“Oh, I didn’t want to stroll, I just wanted to be selfish,” smiled Clement. “I wanted you to myself. There seem to have been millions of people about you ever since we came aboard.”
“Scarcely millions,” she smiled back. “Only my companion and that rather stout, quite pleasant Mr. Neuburg.”
“Only those,” said Clement, underlining the personality and the actions of the pair deliberately, “but they do seem to be rather clinging.... Always there seems to be a great crowd barring the way....”
“Always,” she laughed. “But we’ve only been on board half a day.”

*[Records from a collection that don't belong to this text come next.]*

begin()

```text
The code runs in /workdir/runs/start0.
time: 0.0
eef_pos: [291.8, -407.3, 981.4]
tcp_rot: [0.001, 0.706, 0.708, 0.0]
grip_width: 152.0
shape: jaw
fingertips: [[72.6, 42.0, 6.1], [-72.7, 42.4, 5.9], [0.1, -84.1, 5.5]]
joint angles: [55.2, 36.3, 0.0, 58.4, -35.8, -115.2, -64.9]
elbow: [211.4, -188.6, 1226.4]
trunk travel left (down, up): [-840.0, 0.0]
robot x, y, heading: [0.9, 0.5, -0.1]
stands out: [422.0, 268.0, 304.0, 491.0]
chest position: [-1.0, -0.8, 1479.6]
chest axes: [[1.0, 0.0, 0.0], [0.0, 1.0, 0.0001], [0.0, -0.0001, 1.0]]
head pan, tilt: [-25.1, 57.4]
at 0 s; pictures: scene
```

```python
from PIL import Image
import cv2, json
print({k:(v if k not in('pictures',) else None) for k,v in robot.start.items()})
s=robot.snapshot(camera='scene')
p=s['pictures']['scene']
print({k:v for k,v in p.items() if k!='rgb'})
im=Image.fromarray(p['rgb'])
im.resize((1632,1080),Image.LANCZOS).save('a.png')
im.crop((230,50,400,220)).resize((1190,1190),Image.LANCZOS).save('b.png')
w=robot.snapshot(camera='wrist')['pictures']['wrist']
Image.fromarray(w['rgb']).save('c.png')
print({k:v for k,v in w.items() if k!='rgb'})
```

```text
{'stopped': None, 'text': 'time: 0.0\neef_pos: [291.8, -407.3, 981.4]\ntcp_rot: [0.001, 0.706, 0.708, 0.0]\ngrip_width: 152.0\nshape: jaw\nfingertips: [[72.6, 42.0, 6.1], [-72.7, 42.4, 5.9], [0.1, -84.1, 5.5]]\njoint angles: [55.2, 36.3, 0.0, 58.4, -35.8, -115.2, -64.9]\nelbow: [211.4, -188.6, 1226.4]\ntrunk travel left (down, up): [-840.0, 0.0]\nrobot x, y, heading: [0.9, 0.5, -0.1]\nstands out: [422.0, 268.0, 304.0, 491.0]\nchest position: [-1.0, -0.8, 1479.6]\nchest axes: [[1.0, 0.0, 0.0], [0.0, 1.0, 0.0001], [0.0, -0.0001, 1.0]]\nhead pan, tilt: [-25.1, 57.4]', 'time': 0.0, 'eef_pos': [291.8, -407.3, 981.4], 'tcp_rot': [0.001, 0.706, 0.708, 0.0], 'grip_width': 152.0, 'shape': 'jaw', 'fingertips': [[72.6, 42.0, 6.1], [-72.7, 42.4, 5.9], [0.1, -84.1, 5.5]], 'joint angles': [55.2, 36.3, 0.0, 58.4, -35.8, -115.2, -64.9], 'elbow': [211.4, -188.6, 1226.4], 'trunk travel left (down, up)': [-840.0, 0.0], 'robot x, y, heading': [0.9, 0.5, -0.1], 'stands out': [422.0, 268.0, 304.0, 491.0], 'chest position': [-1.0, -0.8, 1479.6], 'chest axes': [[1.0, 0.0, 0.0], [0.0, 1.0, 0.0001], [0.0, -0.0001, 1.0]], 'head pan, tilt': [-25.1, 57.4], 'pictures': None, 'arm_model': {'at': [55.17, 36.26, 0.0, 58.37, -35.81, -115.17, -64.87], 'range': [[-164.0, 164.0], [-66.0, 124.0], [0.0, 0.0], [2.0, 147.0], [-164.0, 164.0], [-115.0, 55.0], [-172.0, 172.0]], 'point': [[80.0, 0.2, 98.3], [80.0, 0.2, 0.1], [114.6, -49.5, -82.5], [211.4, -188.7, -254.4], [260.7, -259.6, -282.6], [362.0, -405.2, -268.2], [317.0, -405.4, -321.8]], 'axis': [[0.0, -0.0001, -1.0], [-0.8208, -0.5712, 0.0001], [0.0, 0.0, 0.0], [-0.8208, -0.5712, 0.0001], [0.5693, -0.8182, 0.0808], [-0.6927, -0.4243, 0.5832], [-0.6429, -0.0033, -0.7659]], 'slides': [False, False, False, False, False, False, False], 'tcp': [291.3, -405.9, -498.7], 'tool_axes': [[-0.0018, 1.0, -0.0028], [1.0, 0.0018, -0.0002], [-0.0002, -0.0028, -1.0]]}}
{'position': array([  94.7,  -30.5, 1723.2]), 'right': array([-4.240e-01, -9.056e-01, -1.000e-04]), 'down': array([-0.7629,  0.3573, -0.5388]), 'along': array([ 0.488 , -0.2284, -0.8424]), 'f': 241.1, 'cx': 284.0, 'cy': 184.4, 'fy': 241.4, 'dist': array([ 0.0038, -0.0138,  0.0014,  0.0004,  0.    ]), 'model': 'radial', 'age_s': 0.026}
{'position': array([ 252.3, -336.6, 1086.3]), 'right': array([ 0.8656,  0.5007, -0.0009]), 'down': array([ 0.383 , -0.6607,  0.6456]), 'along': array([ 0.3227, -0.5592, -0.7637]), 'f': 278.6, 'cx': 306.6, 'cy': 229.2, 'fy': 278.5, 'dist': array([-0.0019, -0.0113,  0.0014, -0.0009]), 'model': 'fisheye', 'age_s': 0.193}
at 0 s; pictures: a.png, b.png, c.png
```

“Perhaps I was looking forward,” said Clement, ingeniously emphasizing his point. “I saw it happening every day, every hour of the day, for the rest of the voyage.”

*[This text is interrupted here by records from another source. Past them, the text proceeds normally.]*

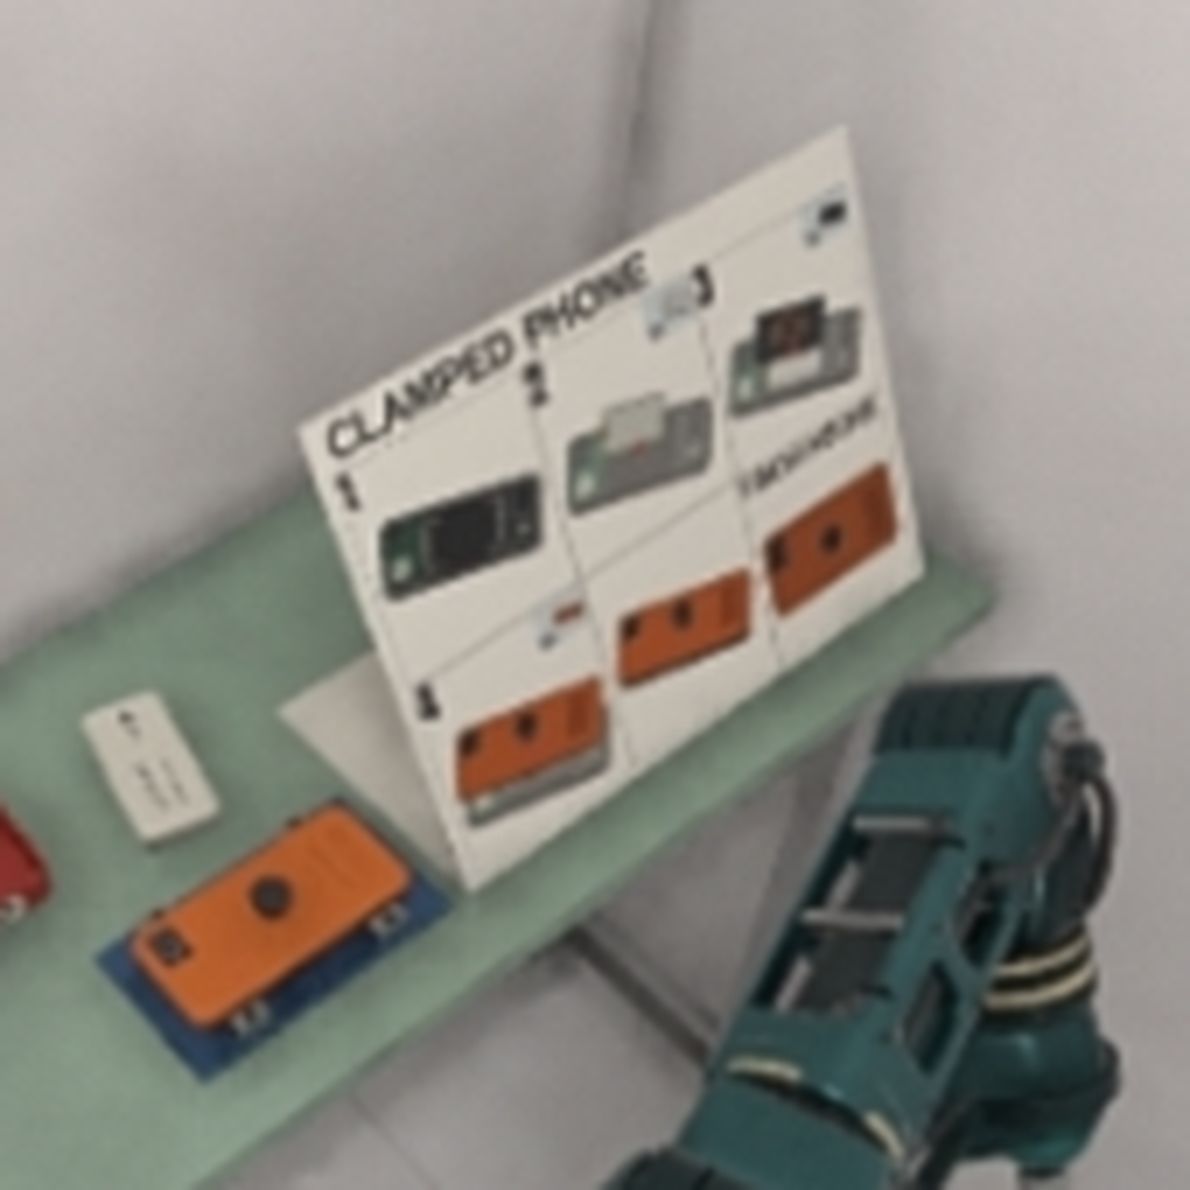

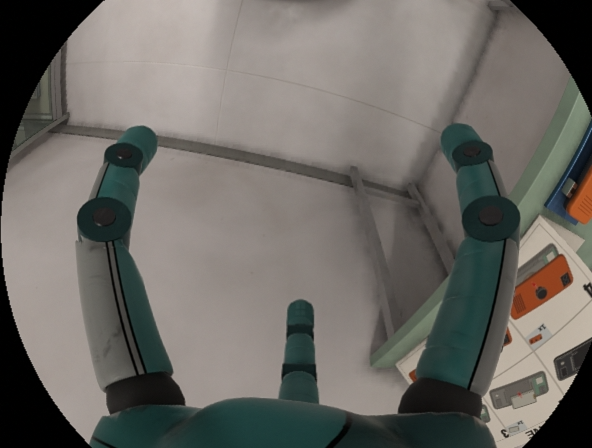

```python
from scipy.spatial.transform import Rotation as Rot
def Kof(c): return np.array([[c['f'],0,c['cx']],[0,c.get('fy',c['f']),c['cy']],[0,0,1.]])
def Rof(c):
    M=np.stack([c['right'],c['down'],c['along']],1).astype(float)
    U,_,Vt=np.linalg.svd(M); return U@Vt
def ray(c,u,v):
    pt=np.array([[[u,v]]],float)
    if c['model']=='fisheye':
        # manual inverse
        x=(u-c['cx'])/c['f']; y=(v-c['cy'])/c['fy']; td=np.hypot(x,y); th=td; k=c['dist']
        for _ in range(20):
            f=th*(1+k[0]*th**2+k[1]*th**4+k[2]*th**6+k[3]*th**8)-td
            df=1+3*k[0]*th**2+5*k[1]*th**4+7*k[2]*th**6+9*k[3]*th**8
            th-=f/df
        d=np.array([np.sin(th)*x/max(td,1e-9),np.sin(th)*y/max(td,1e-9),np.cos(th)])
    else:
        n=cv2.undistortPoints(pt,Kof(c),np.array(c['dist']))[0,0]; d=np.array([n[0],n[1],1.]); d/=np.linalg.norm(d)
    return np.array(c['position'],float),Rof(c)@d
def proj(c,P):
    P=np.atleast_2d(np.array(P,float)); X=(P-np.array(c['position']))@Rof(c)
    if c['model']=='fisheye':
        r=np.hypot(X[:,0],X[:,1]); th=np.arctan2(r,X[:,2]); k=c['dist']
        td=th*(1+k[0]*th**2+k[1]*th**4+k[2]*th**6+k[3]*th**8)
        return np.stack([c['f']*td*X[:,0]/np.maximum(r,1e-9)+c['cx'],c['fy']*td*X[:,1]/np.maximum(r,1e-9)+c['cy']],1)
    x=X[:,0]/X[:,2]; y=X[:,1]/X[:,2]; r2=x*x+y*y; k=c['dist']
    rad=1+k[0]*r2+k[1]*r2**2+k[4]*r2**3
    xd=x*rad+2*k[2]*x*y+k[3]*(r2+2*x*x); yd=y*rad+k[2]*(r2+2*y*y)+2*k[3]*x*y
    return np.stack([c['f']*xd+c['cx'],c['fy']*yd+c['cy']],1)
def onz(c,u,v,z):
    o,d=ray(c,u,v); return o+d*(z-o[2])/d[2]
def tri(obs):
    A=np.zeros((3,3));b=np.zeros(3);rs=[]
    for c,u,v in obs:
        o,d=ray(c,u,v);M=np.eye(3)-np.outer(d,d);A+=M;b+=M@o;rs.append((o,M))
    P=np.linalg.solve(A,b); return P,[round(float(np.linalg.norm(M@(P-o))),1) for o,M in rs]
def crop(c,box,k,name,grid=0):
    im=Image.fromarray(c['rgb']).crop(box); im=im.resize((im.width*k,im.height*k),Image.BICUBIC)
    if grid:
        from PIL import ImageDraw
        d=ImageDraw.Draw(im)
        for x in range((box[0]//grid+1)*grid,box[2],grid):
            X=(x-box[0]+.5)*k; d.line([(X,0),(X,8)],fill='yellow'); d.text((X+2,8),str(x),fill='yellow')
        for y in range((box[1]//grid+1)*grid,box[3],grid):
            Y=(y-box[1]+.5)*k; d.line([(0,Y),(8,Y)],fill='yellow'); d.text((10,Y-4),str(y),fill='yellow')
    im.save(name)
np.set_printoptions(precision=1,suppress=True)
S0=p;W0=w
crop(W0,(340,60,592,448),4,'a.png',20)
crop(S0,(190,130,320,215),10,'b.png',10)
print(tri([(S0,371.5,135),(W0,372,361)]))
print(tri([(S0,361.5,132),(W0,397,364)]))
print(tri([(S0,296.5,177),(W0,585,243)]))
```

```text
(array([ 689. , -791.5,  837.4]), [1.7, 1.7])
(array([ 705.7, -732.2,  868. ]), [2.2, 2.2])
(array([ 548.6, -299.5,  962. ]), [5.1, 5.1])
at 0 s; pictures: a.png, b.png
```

“You’re unnecessarily gloomy,” laughed the girl, not altogether displeased at the interest this good-looking young man took in her. “It won’t happen every hour every day.”

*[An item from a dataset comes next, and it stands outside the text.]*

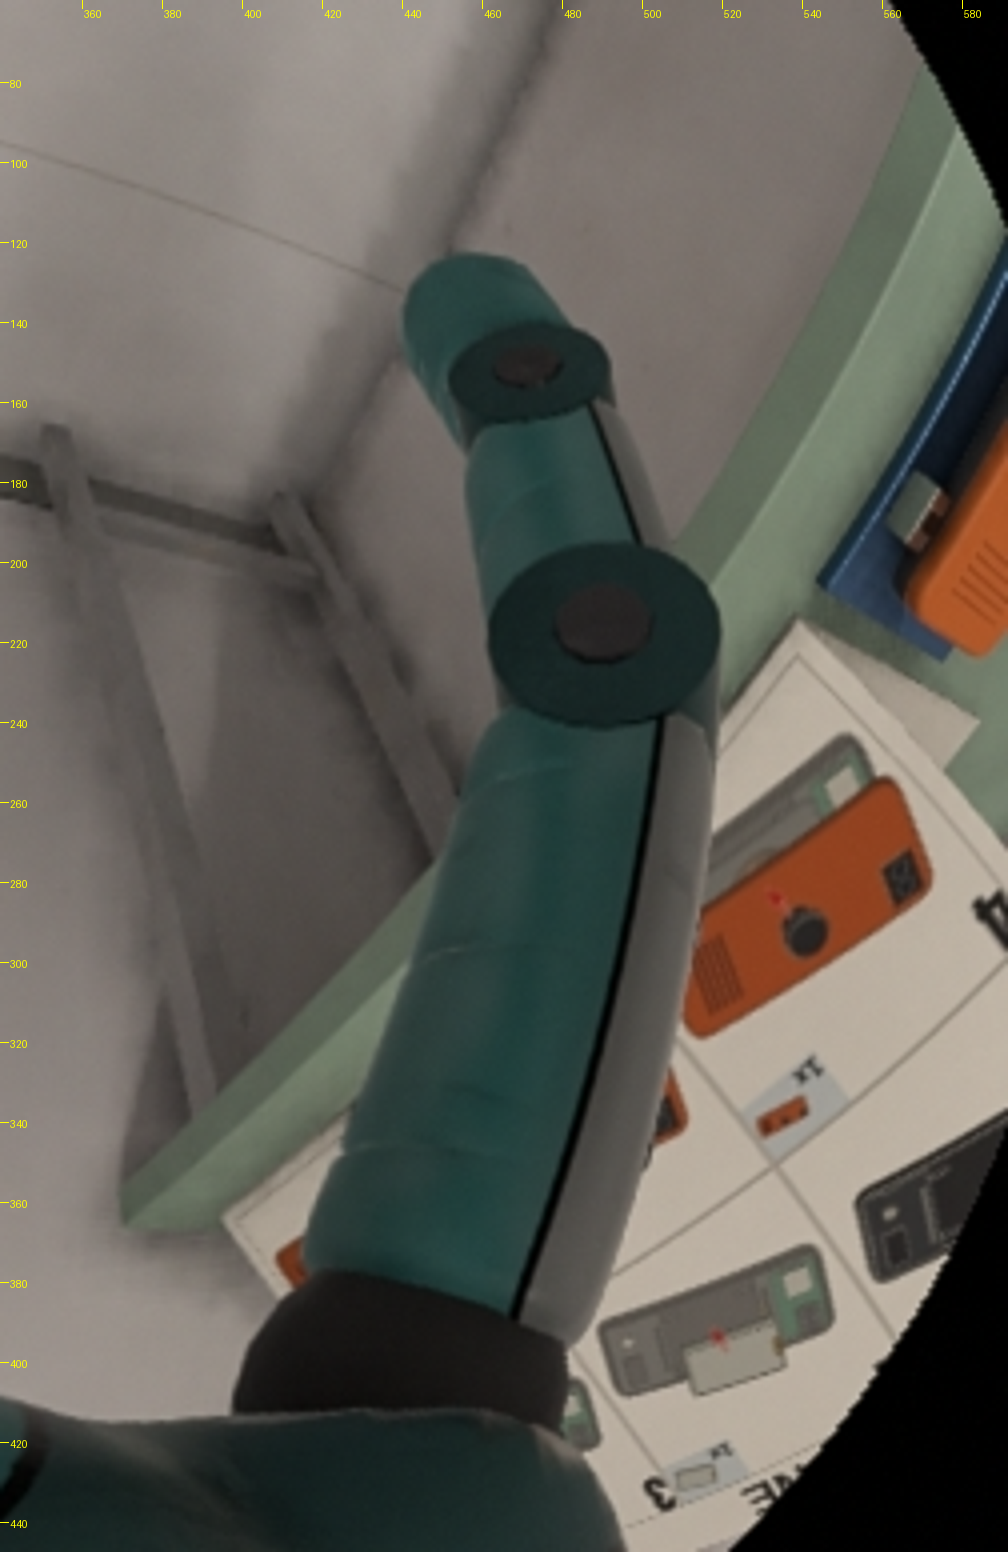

And Clement, with an inward chuckle, thought it wouldn’t. He left it at that. He had won that trick. Not merely would he have tête-à-tête talks with Heloise in the future, but he had so emphasized the attitude of the pair of rogues that their attempts to shut him out from Heloise must only engender suspicion in her mind.
After a moment’s silence Heloise said, “You’re rather hard on Mr. Neuburg. He’s a very pleasant person, and quite well-informed about Canada.”
“I’m quite well-informed about Canada myself,” said Clement.